Pero además, sostenemos que el encriptamiento puede referir a un suceso colectivo que no logra ser del todo elaborado, siendo sometido a la renegación. Tal como los desertores de los aparatos de seguridad del régimen militar, personas que inicialmente defendieron la actuación política de éste, y se hacían eco de las inducciones de renegación respecto a los hechos de la tortura, se ven movidas a un proceso de reflexión, agobiadas por el peso moral de aquello que apoyaron.
Es probable que estas personas tuviesen conocimiento de actividades relacionadas con la tortura, que hayan encriptado bajo el convencimiento ideológico acerca del trato que había que procurar a los enemigos, o bien, que al momento de desilusionarse de lo que antiguamente defendían, encripten el sentimiento de vergüenza que esta experiencia les suscita. Pero por lo demás, en ninguno de los dos casos pueden encontrar apoyo y escucha para su duelo.

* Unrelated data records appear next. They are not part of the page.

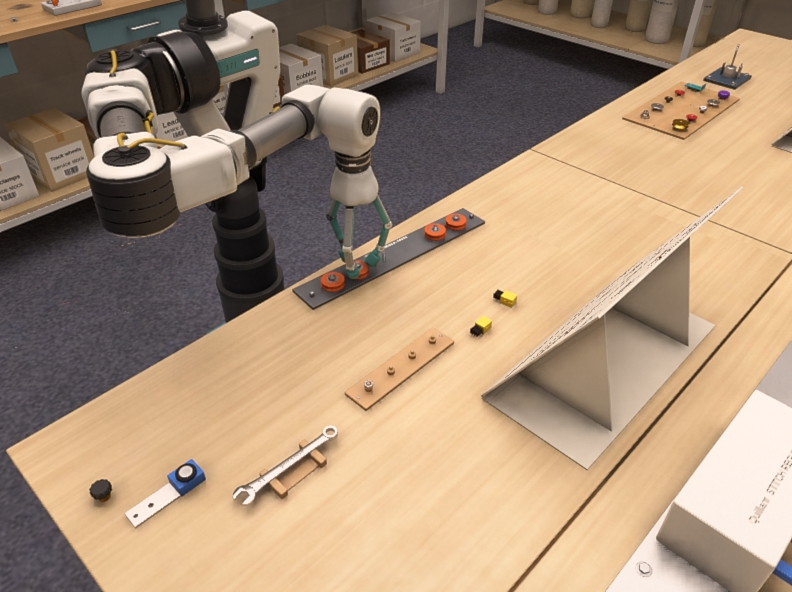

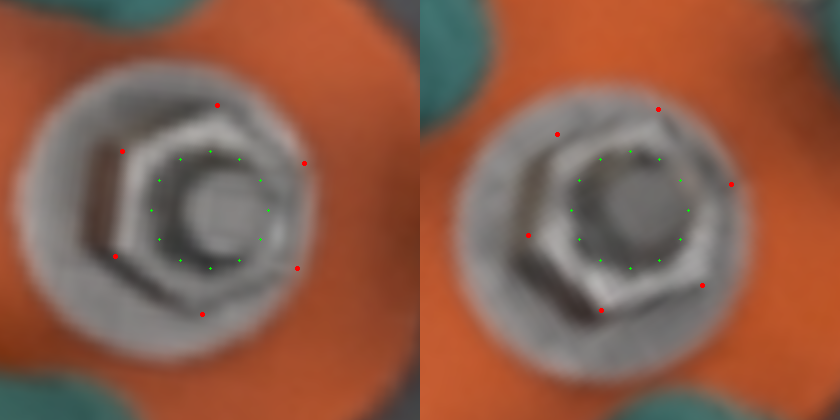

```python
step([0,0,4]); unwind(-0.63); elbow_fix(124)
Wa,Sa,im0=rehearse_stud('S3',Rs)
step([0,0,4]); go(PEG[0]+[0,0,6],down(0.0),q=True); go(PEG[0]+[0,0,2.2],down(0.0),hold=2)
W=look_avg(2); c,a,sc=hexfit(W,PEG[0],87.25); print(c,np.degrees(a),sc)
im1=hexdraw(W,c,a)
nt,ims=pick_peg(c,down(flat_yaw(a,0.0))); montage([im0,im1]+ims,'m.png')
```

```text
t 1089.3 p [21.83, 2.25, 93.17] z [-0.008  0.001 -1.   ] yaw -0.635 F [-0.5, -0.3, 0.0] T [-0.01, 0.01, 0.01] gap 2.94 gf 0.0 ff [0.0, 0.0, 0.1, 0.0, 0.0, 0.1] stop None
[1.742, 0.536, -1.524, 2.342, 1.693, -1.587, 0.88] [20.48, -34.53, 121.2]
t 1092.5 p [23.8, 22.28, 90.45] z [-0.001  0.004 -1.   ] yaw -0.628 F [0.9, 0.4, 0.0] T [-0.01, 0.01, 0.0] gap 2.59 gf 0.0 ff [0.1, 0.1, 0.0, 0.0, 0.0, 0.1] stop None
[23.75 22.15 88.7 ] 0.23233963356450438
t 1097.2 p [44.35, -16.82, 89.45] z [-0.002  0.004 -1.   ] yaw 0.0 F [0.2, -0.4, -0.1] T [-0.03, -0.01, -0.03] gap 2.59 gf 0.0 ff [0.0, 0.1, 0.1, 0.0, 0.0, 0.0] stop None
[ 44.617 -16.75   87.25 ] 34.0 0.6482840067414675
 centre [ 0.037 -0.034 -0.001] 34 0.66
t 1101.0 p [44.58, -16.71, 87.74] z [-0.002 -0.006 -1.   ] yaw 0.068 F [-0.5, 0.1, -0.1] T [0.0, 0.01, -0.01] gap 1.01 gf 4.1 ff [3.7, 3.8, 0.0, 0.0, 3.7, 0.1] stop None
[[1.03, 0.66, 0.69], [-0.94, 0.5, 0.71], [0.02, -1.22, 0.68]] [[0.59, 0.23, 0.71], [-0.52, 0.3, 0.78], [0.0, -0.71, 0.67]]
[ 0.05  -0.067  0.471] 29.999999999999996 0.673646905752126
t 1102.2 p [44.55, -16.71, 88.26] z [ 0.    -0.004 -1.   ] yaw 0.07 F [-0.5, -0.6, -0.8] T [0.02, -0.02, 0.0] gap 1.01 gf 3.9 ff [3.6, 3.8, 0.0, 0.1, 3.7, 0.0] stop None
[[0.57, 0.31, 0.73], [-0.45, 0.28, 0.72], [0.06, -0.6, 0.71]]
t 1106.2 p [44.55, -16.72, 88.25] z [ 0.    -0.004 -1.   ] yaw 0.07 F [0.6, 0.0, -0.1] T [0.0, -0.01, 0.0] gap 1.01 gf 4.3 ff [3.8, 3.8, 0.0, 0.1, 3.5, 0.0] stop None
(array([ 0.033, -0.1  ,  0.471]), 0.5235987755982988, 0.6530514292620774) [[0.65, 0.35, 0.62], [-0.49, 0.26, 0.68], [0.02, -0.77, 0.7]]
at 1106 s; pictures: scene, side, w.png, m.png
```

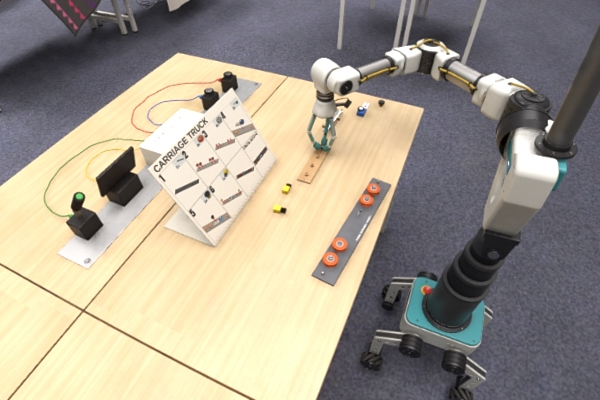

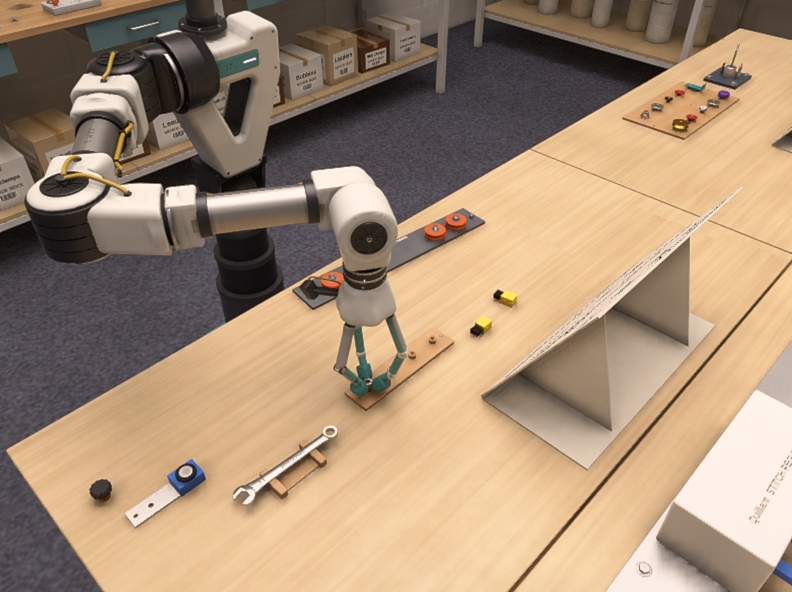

Así declara una señora de avanzada edad, de buena posición social, quien después de haber apoyado el Golpe durante muchos años, comenzó a desencantarse al advertir la realidad del daño causado por la represión política. “Antes decía: “están mintiendo, cómo inventan”. Me importaba un comino. Y de pronto vi que estaban diciendo la verdad” (Bronfman y Johnson, 2003). Comenta también que se ha desilusionado de la figura de Pinochet, a quien antiguamente endiosaba, pensando que había salvado al país del horror del comunismo. “Cuando comprobé que se actuó sobre la base de mentiras sentí que no tenía piso donde pararme” (Bronfman y Johnson, 2003).
Se tiende a pensar que el escenario de impunidad y el pacto de silencio y no-saber que pesa sobre los crímenes de Derechos Humanos, afecta sólo a las víctimas. Sin embargo, lo sustancial del condicionamiento al silencio que prescribe la impunidad, es que impide toda emergencia de la verdad de los hechos, inclusive la que podría provenir de los victimarios.

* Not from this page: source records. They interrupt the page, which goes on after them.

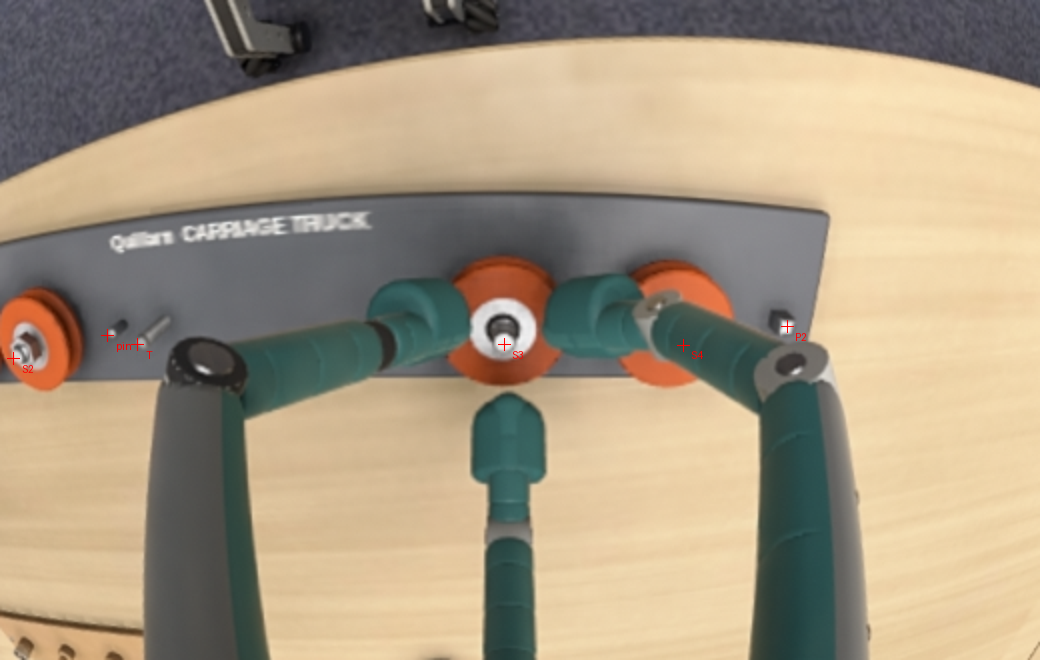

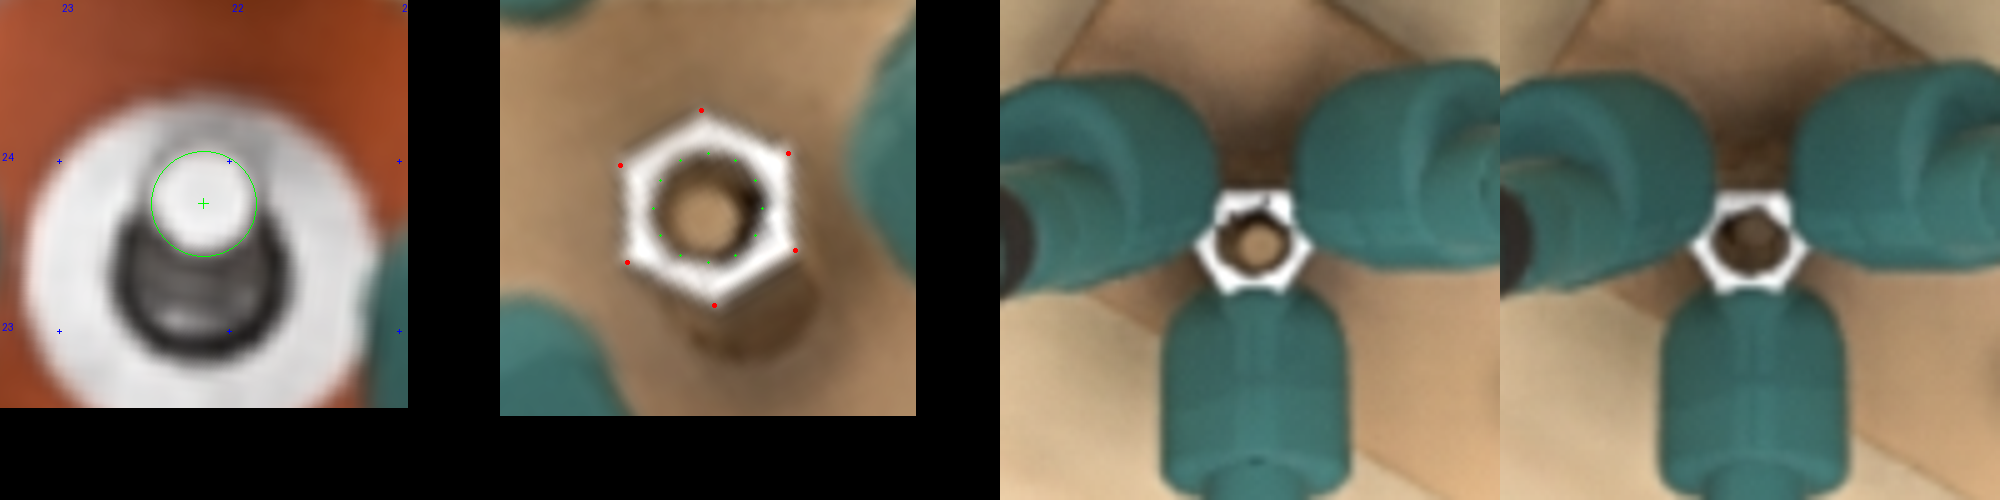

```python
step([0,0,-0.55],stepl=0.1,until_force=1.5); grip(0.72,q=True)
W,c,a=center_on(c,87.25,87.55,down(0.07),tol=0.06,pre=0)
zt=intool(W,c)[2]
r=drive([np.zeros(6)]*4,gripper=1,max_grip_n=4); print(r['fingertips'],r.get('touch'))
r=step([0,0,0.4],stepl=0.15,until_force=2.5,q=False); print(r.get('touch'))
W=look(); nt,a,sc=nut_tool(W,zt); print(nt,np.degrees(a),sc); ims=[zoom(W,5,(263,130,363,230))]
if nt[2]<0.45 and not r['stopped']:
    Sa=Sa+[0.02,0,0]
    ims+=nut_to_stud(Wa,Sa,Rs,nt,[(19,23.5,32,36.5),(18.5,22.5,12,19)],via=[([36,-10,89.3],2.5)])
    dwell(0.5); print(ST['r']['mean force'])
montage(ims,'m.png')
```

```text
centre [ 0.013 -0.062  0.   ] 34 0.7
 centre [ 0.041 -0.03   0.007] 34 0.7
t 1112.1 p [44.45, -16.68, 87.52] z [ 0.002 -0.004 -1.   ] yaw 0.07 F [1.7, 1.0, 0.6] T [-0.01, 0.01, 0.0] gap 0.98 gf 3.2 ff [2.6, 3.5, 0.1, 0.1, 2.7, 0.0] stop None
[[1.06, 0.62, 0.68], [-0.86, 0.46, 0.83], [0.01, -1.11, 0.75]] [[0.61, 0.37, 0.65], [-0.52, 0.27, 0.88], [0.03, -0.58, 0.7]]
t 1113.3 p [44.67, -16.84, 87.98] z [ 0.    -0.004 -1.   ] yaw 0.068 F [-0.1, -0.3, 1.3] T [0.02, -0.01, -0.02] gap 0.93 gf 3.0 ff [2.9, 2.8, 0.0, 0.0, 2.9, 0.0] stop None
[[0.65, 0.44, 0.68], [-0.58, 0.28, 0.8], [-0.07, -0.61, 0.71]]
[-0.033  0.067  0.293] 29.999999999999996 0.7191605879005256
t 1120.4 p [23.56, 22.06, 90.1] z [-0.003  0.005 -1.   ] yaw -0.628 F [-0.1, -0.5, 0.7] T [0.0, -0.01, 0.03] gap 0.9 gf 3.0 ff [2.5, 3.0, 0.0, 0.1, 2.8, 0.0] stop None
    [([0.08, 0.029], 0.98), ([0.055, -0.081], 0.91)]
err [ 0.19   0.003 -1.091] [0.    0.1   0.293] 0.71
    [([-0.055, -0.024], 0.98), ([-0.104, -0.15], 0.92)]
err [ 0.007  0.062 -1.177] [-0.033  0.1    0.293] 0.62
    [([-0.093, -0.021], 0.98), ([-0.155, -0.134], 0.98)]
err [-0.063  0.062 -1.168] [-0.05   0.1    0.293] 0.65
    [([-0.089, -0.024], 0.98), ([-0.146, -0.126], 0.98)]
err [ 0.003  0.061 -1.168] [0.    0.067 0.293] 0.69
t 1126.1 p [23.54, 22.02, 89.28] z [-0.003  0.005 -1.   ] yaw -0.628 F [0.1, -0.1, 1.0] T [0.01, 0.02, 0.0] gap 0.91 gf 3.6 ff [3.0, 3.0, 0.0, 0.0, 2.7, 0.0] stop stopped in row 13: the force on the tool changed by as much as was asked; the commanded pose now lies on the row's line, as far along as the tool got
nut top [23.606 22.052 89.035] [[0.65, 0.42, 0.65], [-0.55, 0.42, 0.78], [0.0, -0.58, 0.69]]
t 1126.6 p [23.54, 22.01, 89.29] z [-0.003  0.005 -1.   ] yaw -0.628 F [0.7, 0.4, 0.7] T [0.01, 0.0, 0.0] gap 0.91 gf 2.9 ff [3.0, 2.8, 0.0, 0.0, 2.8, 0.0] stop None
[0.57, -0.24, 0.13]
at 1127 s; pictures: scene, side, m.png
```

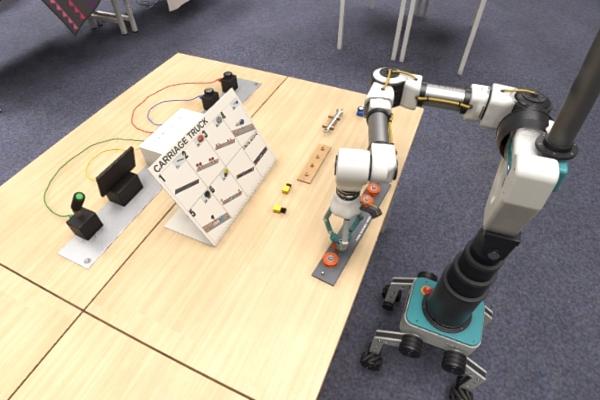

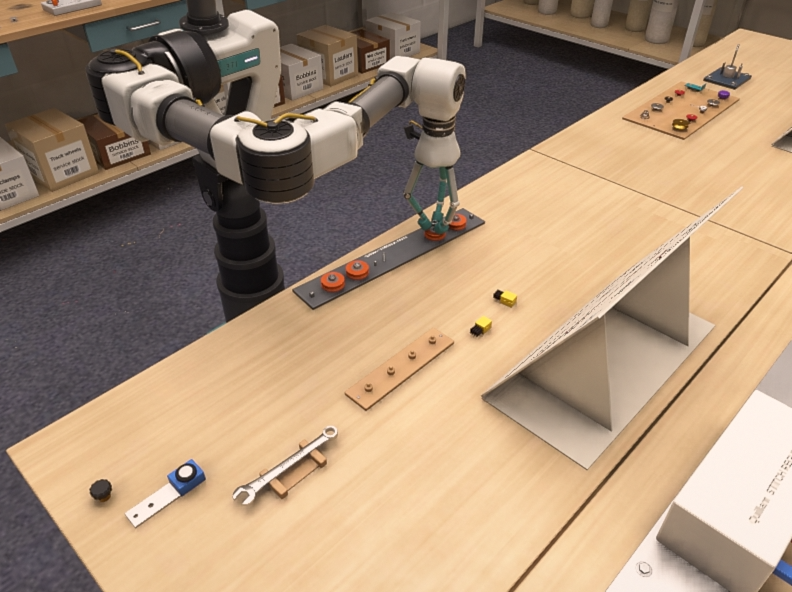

Por lo demás, ese encierro captura también a personas que si bien no ejecutaron los actos, los avalaron con su indiferencia o los defendieron, al menos durante un tiempo, con notable ardor. De este modo, el encriptamiento colectivo opera como una pieza más que prohíbe la emergencia del decir; es efecto de impunidad, a la vez que su refuerzo.

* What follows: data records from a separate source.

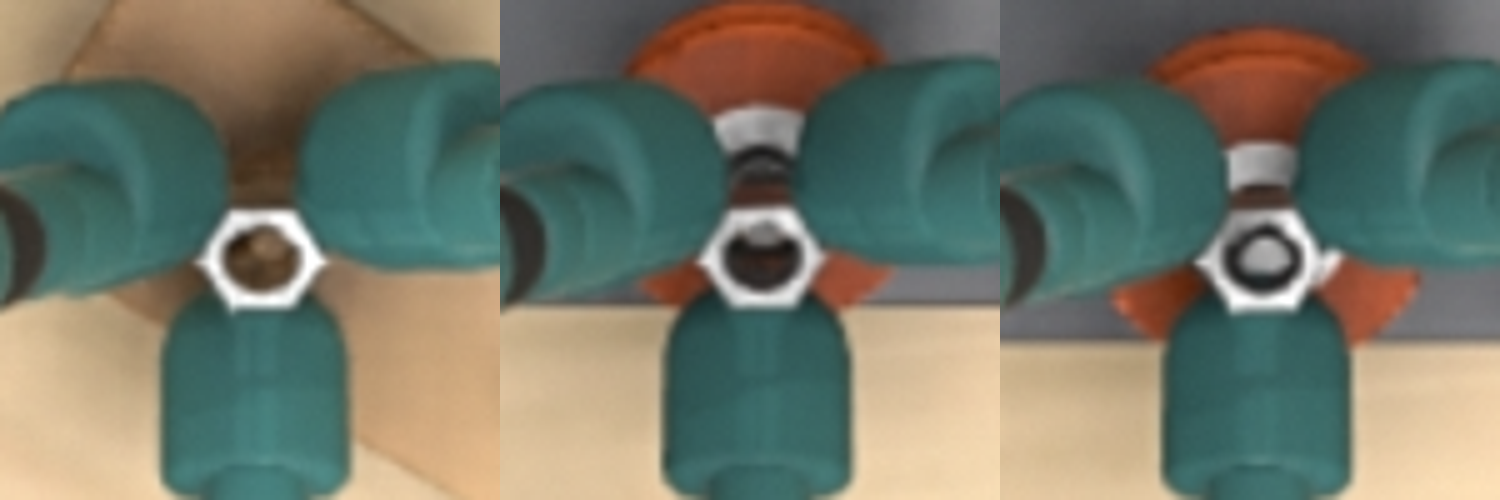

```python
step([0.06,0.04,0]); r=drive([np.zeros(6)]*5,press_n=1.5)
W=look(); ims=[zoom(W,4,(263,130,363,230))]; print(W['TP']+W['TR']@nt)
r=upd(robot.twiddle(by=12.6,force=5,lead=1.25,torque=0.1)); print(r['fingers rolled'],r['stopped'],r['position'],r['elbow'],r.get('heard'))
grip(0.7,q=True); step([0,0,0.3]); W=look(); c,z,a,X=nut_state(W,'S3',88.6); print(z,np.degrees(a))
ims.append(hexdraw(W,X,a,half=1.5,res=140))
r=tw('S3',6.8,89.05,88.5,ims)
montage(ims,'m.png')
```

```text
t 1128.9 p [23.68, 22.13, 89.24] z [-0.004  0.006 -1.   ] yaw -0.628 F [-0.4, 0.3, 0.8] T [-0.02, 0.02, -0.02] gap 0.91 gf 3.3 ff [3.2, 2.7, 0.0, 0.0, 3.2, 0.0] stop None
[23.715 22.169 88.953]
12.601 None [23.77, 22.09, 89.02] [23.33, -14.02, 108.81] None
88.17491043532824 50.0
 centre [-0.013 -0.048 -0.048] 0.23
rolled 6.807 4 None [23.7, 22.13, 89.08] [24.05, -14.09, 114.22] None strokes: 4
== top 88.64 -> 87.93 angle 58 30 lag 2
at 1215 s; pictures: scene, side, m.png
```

Ejercicio de ley y prácticas de reparación
¿Cuál es el impacto de la ausencia de ley, del ejercicio perverso de la ley, en un padre que debe operar como transmisor de ésta para un niño en formación?. ¿De qué manera afecta que parte importante del ejercicio paterno, parte importante de sus horas de trabajo, sea empleado en una práctica que pretende desconocer la ley a la que este sujeto se sometía, sin embargo, en un tiempo anterior?. ¿Cómo puede ser representante de la ley al interior del triángulo edípico, cuando en su ejercicio profesional la ejerce de un modo perverso?.
¿Cuál es el efecto en un niño al que un pacto parental, más o menos explícito le prescribe el silencio, con qué garantías de verdad cuenta el interior de la familia?, ¿Cuántas prácticas apaciguantes y silenciadoras observa sobre él mismo? ¿Cuánta seducción y cuánta amenaza le es dirigida para obligarlo a callar? ¿Será el padre un objeto seductor más allá de lo posible de ser tramitado por el aparato psíquico del hijo?.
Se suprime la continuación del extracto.